I found a sympathiser in Mrs. Rattray.
“It’s likely the two of them will be suffocated with foul air,” she said, “and Bates wanting to take the bird-cage with the canary in it, because he read in the papers they took them down after explosions in the mines, when all the poor women would be waiting on the top. ‘You’d be the easier spared of the two,’ I told him, and the dirt they’ll be bringing up on their feet—they’re like a pair of children, sir.”
“No better indeed, Mrs. Rattray. Perhaps the door mat from the hall?”
I escaped into the study, only to be driven out by the muffled sound of blows and horrid scrapings of the shovel. I retreated to the pigeon-loft.
This kind of thing went on all that day and the next.
Edmund was late for all meals and brought to them an earthy smell. Bates was never available when I wanted him.
Edmund reported the passage as being evidently of great antiquity, and quite roomy.

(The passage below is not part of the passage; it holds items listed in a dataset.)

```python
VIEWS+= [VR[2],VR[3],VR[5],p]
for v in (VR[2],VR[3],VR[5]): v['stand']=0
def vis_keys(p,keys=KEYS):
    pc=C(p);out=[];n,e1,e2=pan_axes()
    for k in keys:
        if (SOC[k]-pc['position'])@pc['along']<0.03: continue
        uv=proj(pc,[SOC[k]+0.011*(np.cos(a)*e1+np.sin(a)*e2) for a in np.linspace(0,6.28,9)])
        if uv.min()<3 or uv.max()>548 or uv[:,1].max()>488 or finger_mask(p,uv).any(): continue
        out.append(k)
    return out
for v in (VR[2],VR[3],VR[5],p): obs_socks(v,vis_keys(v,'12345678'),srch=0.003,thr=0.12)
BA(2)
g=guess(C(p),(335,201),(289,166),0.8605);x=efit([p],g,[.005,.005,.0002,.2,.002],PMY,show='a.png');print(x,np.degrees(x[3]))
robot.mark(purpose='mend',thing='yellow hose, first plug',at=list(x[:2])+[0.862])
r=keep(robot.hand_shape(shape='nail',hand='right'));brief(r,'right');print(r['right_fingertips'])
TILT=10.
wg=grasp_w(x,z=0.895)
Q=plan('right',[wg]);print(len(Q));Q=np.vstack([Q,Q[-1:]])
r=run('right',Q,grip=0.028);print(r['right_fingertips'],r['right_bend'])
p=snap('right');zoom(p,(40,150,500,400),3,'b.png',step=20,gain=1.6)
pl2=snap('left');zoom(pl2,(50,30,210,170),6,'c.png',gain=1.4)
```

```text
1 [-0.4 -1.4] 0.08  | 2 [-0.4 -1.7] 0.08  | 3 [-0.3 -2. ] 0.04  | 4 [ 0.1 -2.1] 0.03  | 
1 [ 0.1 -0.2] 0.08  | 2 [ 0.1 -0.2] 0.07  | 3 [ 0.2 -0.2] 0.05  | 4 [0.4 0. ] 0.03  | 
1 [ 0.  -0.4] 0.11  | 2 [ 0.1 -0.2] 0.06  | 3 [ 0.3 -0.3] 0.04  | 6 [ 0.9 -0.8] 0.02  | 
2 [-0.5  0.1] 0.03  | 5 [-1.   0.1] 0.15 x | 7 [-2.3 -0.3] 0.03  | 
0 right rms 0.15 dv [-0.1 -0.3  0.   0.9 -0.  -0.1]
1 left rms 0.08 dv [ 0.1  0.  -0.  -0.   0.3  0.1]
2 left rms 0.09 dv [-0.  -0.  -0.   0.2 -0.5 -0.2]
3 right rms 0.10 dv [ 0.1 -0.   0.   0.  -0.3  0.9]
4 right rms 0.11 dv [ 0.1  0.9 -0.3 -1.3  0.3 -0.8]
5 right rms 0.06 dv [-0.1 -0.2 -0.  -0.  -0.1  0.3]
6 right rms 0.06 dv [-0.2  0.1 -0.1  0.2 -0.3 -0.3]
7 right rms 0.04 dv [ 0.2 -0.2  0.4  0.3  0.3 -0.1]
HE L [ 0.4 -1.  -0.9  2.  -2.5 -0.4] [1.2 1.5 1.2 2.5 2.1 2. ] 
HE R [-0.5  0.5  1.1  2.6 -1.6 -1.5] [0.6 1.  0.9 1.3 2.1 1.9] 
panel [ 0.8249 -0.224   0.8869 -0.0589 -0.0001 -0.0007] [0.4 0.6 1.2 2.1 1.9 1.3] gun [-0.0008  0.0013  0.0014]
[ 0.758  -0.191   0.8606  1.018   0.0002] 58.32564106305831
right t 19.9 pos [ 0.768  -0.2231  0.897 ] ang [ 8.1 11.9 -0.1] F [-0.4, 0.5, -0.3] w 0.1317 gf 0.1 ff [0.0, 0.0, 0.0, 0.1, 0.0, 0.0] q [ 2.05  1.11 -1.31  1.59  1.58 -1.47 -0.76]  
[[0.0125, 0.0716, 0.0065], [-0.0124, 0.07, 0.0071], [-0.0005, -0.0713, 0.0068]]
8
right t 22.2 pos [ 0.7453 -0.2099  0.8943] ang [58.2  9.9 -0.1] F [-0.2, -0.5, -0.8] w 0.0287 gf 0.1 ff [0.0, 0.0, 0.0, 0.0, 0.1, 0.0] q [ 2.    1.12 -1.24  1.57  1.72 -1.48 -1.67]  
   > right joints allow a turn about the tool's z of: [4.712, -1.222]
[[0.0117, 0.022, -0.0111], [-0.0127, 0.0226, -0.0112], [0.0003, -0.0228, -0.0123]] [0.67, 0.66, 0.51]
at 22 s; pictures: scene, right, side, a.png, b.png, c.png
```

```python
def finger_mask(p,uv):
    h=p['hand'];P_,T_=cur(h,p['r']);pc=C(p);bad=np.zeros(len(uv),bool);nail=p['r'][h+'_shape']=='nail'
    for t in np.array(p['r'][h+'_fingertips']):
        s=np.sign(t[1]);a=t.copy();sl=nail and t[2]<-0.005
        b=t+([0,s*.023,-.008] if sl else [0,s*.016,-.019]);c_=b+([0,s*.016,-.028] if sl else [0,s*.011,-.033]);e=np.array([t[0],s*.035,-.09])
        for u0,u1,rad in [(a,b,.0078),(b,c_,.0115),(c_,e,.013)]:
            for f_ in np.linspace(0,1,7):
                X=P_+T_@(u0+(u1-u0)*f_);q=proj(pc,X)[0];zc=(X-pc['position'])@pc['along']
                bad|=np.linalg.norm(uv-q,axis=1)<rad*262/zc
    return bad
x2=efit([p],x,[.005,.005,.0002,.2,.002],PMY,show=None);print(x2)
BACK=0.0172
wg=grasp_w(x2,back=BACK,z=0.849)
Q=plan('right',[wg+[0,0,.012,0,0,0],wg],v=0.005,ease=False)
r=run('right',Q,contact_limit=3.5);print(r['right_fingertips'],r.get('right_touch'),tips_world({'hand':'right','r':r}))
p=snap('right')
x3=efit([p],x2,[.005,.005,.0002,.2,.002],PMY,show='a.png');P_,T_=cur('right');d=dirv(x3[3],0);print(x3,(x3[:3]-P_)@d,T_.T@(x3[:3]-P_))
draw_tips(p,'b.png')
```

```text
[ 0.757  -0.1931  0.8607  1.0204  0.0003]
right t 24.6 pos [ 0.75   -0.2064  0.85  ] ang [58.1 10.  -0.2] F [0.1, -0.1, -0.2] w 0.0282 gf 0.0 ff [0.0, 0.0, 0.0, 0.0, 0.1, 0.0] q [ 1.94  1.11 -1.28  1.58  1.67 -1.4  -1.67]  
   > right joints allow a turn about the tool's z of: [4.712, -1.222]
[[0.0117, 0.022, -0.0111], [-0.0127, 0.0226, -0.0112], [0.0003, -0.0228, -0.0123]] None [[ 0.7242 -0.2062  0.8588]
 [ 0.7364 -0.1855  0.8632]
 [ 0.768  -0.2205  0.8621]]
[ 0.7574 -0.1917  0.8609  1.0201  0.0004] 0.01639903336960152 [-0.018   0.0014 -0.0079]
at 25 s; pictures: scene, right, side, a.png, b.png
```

It was only blocked in places, he said, and they had had no difficulty in clearing these so far.
“We are propping the roof where it has fallen in or looks dicky,” he said, “otherwise we should have been through by now. I’m sure we’ll find the other opening all right because the air’s pretty fresh and we’ve found a lot of bats hanging up. You must come down to-morrow.”
“No thanks, the bats have decided me. There is between them and me what Lamb calls an ‘imperfect sympathy.’”
“Oh, rot! We’ll get rid of them for you.”